(in Polish) Podstawy matematyki w biznesie 2600-LFBRw1PMB

LECTURE:
1. Finite summation and functions of one variable: calculation procedure and arithmetic properties of the generalized sum; construction of a function given by a formula, composition of functions; properties of functions: monotonicity, concavity and intuitive concept of continuity.
2. Continuity and derivative of functions: limit of functions at a point, continuous functions and their properties (Darboux property and its application to approximate solution of equations); concept and definition of the derivative of a function, calculation of derivatives (including the derivative of a composition of functions), interpretation of the derivative as the rate of change, economic application (marginal analysis, flexibility of functions);
3. Basics of integral calculus: the concept of antiderivative function, definition and determination of indefinite integral (methods of integration by parts and change of variables), definite integral (in Riemann's sense), basic theorem of integral calculus; determining the area under the curve and bounded by the curves; economic application (e.g. calculating revenue, profit, production volume in a specific time).

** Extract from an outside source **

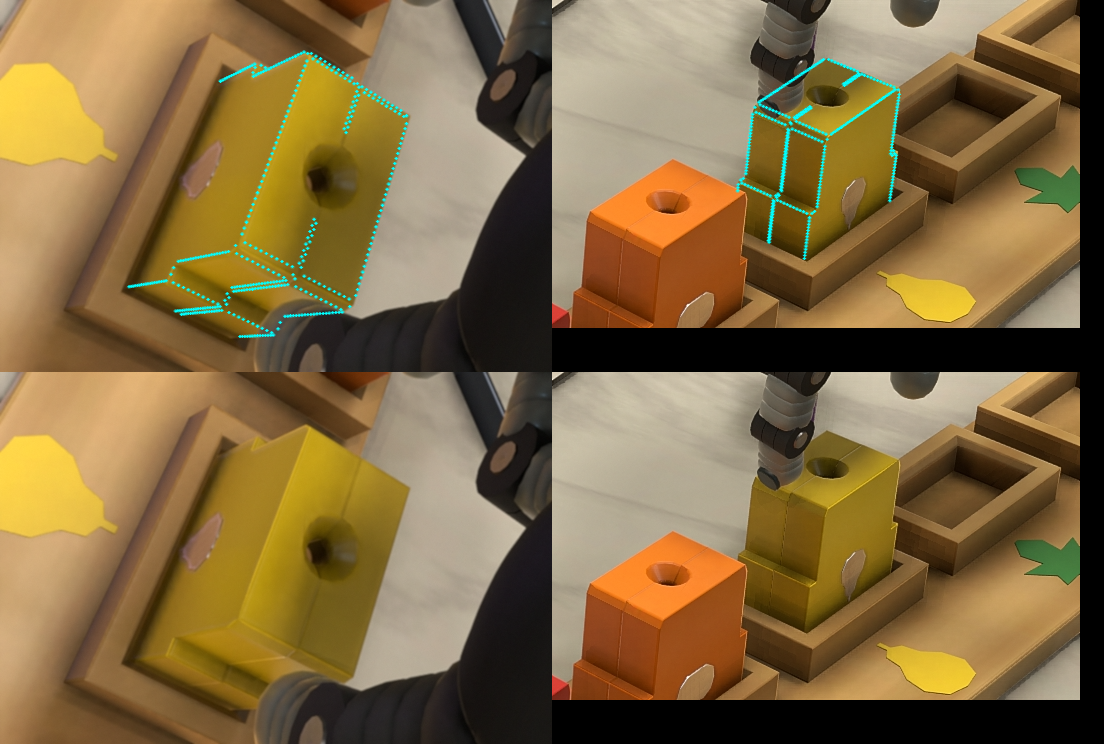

4. Matrix calculus and systems of linear equations: matrices, matrix multiplication, matrix inverse, matrix determinant;
application of matrix calculus in management (communication matrix, transition matrix); systems of linear equations as models of economic problems; methods for solving systems of linear equations.
5. Functions of many variables: the concept of functions of many variables, graph of a function of two variables; calculation of partial derivatives, importance of gradient of functions; determining local extrema of functions of many variables.

CLASSES:
1. Calculation of limits of sequences and limits of functions at a point and at infinity, improper limits, checking the continuity of functions,
2. Determining derivatives of elementary functions, products and quotients of functions and composition of functions.

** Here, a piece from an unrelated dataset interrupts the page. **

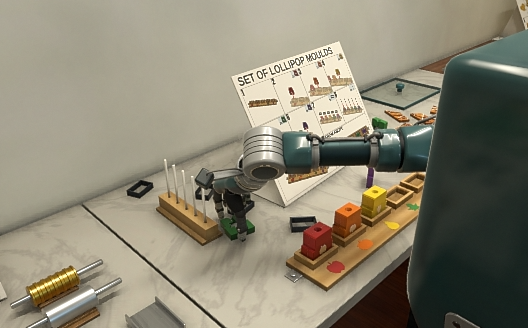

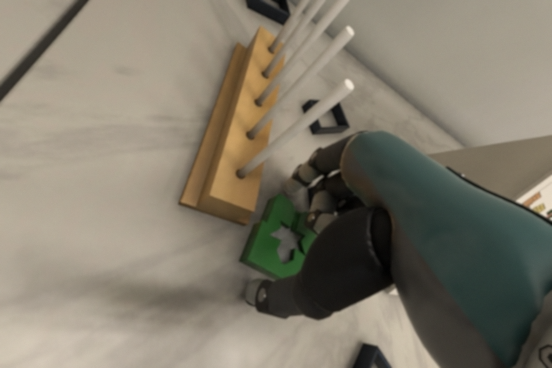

3. Searching for local and global extremes of functions of one variable, examining monotonicity and concavity of functions.
5. Determining the indefinite integral of elementary functions, integration by substitution and by parts, determining the integration constant from boundary conditions.

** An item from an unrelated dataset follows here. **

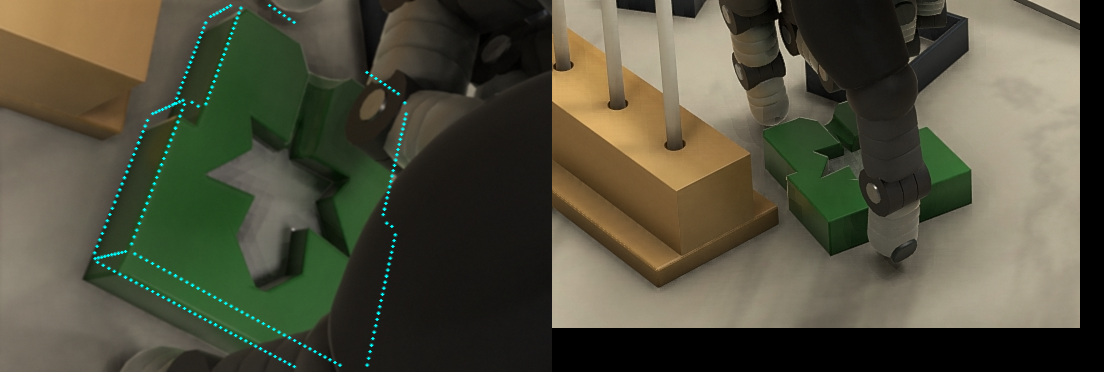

6. Calculating definite integrals, determining the area under the curve and bounded by the curves.
4. Matrices, matrix multiplication, determining the determinant, determining the inverse matrix.
5. Solving systems of linear equations using the inverse matrix, Cramer's formulas and Gauss-Jordan elimination.
6. Calculation of partial derivatives of functions of many variables; determining local extrema of functions of two variables.

Estimated number of hours of independent student work:
- approximately 35 hours of preparation for classes,
- approximately 15 hours of preparation for the final assessment.